在政治领域里,人成为国家权力的根据。政治的核心问题是政治权力,权力的载体是国家政权组织。马克思认为,“古代国家”与“现代国家”的差别并非历史时期划分的问题,而是构成国家的人的类本质的差异。实质上,就是人与国家关系的差别。“古代国家”以人的共同体存在为基础,人是“共同体人”,被烙上了明确的共同体标签,如家族、地域等。所以驱逐、流放等是对人一种极重的惩罚。因为,人被强制脱离共同体而无所依靠。与古代相反,现代国家以人的独立存在为基础,人是“个体人”。在马克思看来,具有独立性、自主性的公民是政治国家的基础和前提。有学者指出:“在古代国家,人与国家是一体的,国家决定人的现实存在;在现代国家,人与国家是二元存在的,人的自主性决定国家的现实存在。”[20]换言之,古代国家是国家决定人的存在,而现代国家则是人决定国家存在,国家围绕人而运转。其一,人成为国家权力来源的合法依据。在古代,权力或者来源于暴力和征服,或者来源于神、天、上帝等超然的存在,如“君权神授”“奉天承运”等都是权力合法化的依据。而在现代社会,人民主权作为普遍的政治原则被接受。国家权力来源于人民的授予,政治统治以人民的同意为前提。按照社会契约论,统治权力的合法性必须植根于人民通过订立契约而形成的同意。换言之,人民的同意成为统治合法化的必要条件。从传统到现代,权力合法性的来源经历了从虚空到实在、由物到人的转变。人的价值被颂扬和肯定。其二,权力主要以保障人的权利为宗旨。传统政治是权力本位,以追求和实现权力拥有者和行使者的利益为根本。权力是私有物,权力压制权利甚至没有权利意识。即使古希腊雅典民主时代,享有权利的公民也只是少数人,外邦人和奴隶没有任何权利。现代政治权力是公共权力,权力来源于人民,人民成为国家的主人之后,为了实现政治统治而建立一系列的保障权利制度。以保障个人权利为宗旨,而前提是约束权力,防止权力侵害权利。当然,不同国家由于发展的背景和使命差异,权利的实现可能存在先后次序。如马歇尔提出英国公民权的三大部分发展顺序:基本权利、政治权利和社会权利的序列。

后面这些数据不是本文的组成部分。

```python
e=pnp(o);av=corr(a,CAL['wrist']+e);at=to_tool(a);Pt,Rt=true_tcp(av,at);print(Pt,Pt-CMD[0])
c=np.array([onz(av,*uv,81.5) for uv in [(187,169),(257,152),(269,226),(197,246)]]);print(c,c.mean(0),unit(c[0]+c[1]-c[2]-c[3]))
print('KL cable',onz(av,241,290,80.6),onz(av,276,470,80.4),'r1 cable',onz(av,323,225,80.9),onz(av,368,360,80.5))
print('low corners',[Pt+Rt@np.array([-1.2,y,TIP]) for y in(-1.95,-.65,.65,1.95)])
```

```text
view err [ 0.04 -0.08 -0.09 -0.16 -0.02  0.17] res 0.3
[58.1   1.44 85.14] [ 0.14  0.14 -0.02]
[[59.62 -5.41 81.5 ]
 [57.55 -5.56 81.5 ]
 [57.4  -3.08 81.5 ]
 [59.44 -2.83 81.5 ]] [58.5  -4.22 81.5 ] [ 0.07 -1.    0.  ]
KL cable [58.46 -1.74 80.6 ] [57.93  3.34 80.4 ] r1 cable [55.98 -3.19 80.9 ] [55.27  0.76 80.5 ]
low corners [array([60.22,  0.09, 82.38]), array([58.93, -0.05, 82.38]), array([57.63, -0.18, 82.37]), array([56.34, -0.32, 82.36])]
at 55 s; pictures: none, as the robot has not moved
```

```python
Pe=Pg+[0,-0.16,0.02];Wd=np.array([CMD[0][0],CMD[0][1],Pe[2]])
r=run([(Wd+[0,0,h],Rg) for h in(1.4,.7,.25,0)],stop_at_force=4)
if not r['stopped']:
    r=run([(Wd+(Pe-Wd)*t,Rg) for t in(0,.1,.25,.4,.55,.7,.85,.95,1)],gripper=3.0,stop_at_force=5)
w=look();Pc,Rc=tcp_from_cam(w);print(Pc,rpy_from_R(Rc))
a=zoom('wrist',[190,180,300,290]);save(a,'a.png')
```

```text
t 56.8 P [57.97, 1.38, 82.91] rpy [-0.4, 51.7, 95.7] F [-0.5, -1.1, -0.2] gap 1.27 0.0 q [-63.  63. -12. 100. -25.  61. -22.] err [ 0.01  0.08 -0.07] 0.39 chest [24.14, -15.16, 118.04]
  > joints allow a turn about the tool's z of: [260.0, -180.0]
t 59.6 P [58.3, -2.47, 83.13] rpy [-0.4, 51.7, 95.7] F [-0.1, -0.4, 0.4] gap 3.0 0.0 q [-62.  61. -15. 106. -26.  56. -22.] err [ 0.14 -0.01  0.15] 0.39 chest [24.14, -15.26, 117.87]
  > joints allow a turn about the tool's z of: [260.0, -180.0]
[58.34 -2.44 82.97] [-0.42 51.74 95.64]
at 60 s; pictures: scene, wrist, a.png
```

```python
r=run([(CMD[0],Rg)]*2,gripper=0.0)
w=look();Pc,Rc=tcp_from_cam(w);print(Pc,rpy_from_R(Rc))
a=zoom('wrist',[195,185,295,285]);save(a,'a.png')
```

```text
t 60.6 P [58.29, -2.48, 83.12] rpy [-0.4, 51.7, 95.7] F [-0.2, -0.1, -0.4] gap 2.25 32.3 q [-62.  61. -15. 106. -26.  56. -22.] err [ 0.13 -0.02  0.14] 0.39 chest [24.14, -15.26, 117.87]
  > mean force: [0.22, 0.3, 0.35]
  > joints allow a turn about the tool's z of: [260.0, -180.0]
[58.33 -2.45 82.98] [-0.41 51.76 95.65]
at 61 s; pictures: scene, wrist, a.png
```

在社会领域中,人从初级共同体解放出来。在传统时代,人是“共同体人”,人与共同体是合一的,人被湮没在共同体中。人的身份是由家庭、宗族、地域、阶层等决定的,出生很大程度上决定人的地位、成就、生活等。现代社会由于经济、交通、通讯的发展,长距离的流动成为可能,人可以跨区域流动,摆脱了对于家庭、宗族等初级共同体的依赖和对其的约束,成为独立的个体。人首先是自己,其次才有各种共同体身份。这样的个体组成的“市民社会”就是马克思所谓的“现代社会”。传统社会与现代社会的根本区别在于人的自主性。人的自主性摆脱了血缘、亲情、地缘等纽带约束而产生了流动、分化以及伴随而来的整合。流动使现代人产生漂泊感,心中缺乏“家”所赋予的稳定感和归属感;分化使人具有脱离共同体倾向,人可以自由地选择共同体,在多个共同体之间游走。比如,移动。但是由于流动与分化,人对于共同体缺乏家园感和本体性安全。但是,“一个人如果没有一个可以被叫做家的地方,他们总是知道他们的生活里缺少了什么,这可以说是灵魂的一个缺口。有时,他们因此受到严重的心理创伤,成年时期到处迁移,因为他们缺少使他们固定在某个地方的感情纽带”。[21]分化和流动使人的自主性得到解放之后,也必然产生利益矛盾。整合,一方面是利用制度将人与人的利益矛盾调控在一定范围之内,另一方面又创造出一个更大规模的共同体试图囊括所有人,作为共同的家园,这就是“作为想象的政治共同体”的民族国家。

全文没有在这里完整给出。